2021年07月

ユークレース 1.631ct

コレクターが愛してやまない
出逢いこそ奇跡のレアストーン

ブラジルやコロンビアのほか、微細ながら岐阜県でも結晶が発見された歴史のあるユークレース。欠けやすい性質で、研磨やカットにはとても気を遣うことから、宝飾品としての流通は非常に希少です。実は私も、ユークレースの存在を知ったのは数年前のこと。これまで仕入れたのもわずか3ピースです。

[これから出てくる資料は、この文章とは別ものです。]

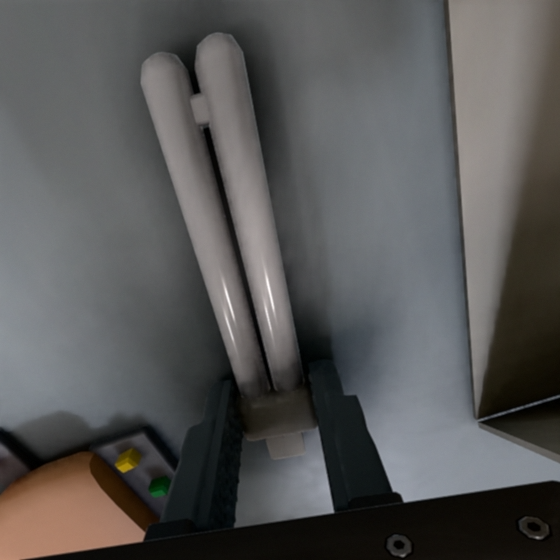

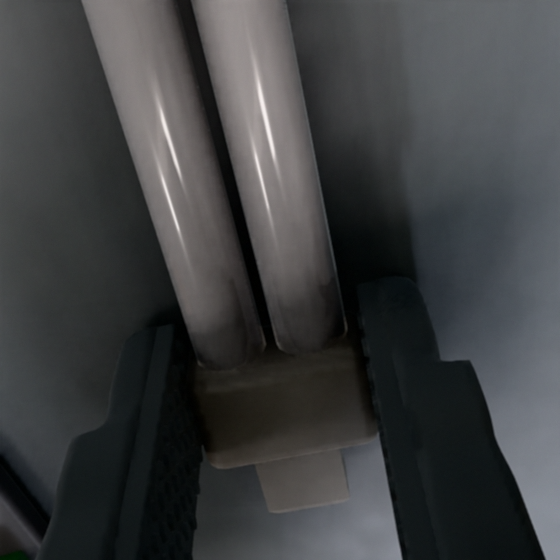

「簡単に割れる」という意味のギリシャ語を由来とする名称にも表れているように、ユークレースには特定の方向に限り割れやすい性質「劈開性(へきかいせい)」があります。なかでも一番割れやすい「完全劈開性」でありながら、鉱石の硬さを示すモース硬度は7.5と高め。表面には傷がつきにくい性質もあります。

ユークレースの青色は幅が広く、不純物によって無色や白、緑がかったものまで存在します。色が似ていることでアクアマリンと間違えられていた過去がありますが、アクアマリンの青を「海」に例えるならなら、ユークレースの青は「ガラス細工」。自然物なのに、創作物のような不思議な「青」を感じます。

簡単に割れてしまう脆さがあるのに実は固く、揺るがない自分を持つ強さ。それは一見すると相対するものにも感じますが、裏を返せば「割れやすく儚げだからこそ、割れないよう自分を強く持ち続けている」ということ。だからこそ美しく輝き、その儚さを守ってあげたいと思えるのです。